The strategy at play was Cognitive Warfare, a form of 5GW assault that targets people’s perceptions, trust, and memories. Media outlets, wittingly or not, became vehicles in this narrative battle: one side trying to reassure its public, the other seeking to sow chaos and mistrust.
A torrent of conflicting reports, via videos on messaging apps, social media, and TV, eroded trust. Researchers note that in today’s media environment, algorithm-driven disinformation and synthetic media often make it nearly impossible for people to verify facts.
As one resident in Kashmir told the BBC’s Conflict Disinformation Monitoring Report: “What I see on my phone and what I hear on the news feel like two different realities.”
Strategic Takeaways
By May 13, militarily, Pakistan was celebrating the outcome, while India was still trying to analyze why rivals outperformed its superior 5GW arsenal.
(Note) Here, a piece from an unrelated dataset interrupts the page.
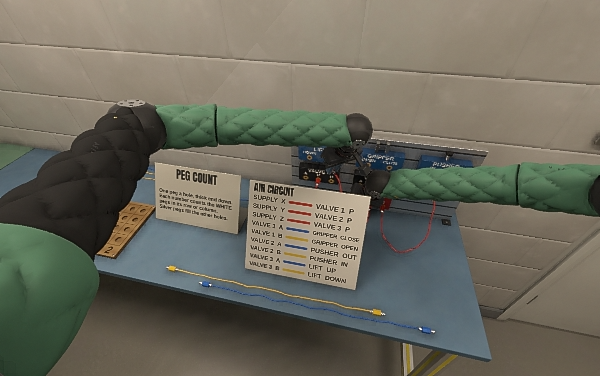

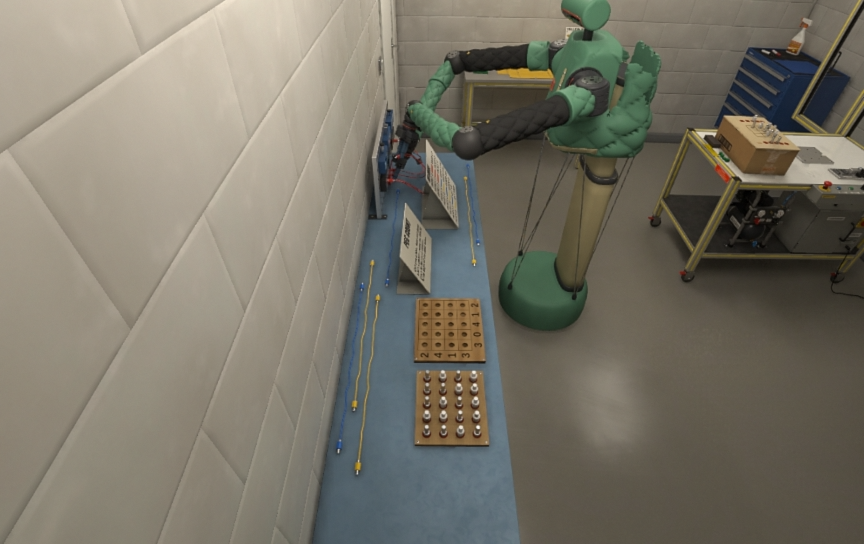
But technologically, both sides validated the next generation of AI-enabled 5GW phenomenon in a real combat situation.
| Aspect | India | Pakistan |
| Air Combat | Rafale fighter jets guided by Narwan’s surveillance | J-10C fighter jets shielded via Shadow Gate’s countermeasures |
| Cyber Operations | AI-generated deepfakes, predictive target selection | Neural network-driven jamming and AI monitoring |
| Information Warfare | Narrative control via GPT-powered propaganda units on social media | Botnet amplification of global South narratives on social media |
| Outcome | Improved real-time integration, but data vulnerabilities are concerning | Enhanced digital defence, deeper future reliance on Chinese tech |
What Lies Ahead
The four-day India-Pakistan confrontation in May 2025 was not merely a border skirmish; it was a live field trial for 21st-century hybrid warfare. Both New Delhi and Islamabad, the respective capitals of India and Pakistan, are now recalibrating their doctrines to incorporate perception engineering, machine-speed decision-making, and cognitive disruption into their national security frameworks.
Security analysts at Carnegie’s International Peace argue that the next Indo-Pak conflict may not involve bullets or bombs at all, but instead focus on satellite spoofing, AI-guided stock market destabilization, and electromagnetic pulse (EMP) tactics, powerful bursts of energy that can disable electronics, communication systems, and even power grids without any physical explosion.
Unless international law catches up with the ethical, legal, and strategic ambiguities of AI warfare, South Asia risks becoming a perpetual battleground, not of soldiers and tanks, but of AI codes, clicks, and collapses.